Da literatura para a música, o espectro cultural do treinador foi aflorado por sua família, sempre com a negritude sendo o fio condutor entre tudo isso.
— Eu li e comecei a cultivar o hábito da leitura. É o gosto, mas é transformar em hábito. Quero poder construir isso em outros. Ler me deixou muito mais crítico sobre a vida, sobre tudo.
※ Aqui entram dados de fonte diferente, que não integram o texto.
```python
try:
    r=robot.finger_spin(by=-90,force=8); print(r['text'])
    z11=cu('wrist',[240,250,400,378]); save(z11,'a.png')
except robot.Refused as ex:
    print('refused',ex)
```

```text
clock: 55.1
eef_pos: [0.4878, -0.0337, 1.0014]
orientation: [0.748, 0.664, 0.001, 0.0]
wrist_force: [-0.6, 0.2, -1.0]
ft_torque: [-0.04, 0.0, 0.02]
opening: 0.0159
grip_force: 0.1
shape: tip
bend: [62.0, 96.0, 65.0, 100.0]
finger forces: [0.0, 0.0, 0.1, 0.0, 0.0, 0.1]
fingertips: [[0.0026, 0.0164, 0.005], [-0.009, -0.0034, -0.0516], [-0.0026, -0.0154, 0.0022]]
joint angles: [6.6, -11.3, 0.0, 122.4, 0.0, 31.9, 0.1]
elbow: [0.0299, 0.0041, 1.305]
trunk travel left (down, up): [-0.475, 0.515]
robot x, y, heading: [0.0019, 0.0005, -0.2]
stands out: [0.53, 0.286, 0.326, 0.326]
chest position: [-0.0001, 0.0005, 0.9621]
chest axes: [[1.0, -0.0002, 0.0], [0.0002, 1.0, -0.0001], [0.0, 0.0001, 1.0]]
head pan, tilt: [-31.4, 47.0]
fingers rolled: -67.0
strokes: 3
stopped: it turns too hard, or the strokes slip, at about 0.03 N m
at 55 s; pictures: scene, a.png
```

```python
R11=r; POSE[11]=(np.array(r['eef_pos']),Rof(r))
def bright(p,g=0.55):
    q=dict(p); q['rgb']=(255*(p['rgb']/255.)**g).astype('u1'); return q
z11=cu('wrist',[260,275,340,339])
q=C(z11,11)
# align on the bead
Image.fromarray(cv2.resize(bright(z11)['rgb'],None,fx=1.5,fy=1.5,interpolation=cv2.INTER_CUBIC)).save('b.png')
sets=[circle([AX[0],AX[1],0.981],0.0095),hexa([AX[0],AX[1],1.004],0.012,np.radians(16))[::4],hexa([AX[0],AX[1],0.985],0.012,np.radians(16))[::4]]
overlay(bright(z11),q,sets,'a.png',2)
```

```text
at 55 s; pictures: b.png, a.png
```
Hoje, talvez os quilombos modernos sejam as escolas de samba, como lugares de resistência da cultura negra — ressaltou em entrevista ao ge.globo em 2022, quando ainda treinava o Grêmio.
Não por acaso, a Imperatriz Dona Leopoldina escreveu um samba-enredo para o carnaval 2025 com a seguinte temática "A cor do futebol - A Imperatriz marca um gol contra o preconceito racial", inspirado muito pelo comandante do Inter, mas também com a marca da família Machado.
— Sendo o único treinador da Série A do Campeonato Brasileiro, de um time gaúcho, de um time porto-alegrense, caracterizado por ser o time do povo, que tem a mascote negro e que por vezes foi chamado de macaco, o Roger merece estar em um lugar de destaque no nosso desfile para provar para essas pessoas que o lugar do negro não pode ser delapidado. Ele deve hoje ser encarado como um lanceiro negro — defende Luiz Augusto Lacerda, carnavalesco da Imperatriz Dona Leopoldina e primo de Roger.
"É flecha certeira na intolerância
Real negritude a enfrentar
Denunciar essa tamanha ignorância
Coragem de virar o jogo
Sigo a te "observar"
A luta não pode parar" é o que diz trecho do samba composto pelo "Samba dos Guris", que estará no Porto Seco no ano que vem. Versos cantados, mas que poderiam ter sido ditos e escritos por Roger. Homem, técnico e negro. Exemplo de uma voz do presente, criada no passado, que vai ressonar no futuro.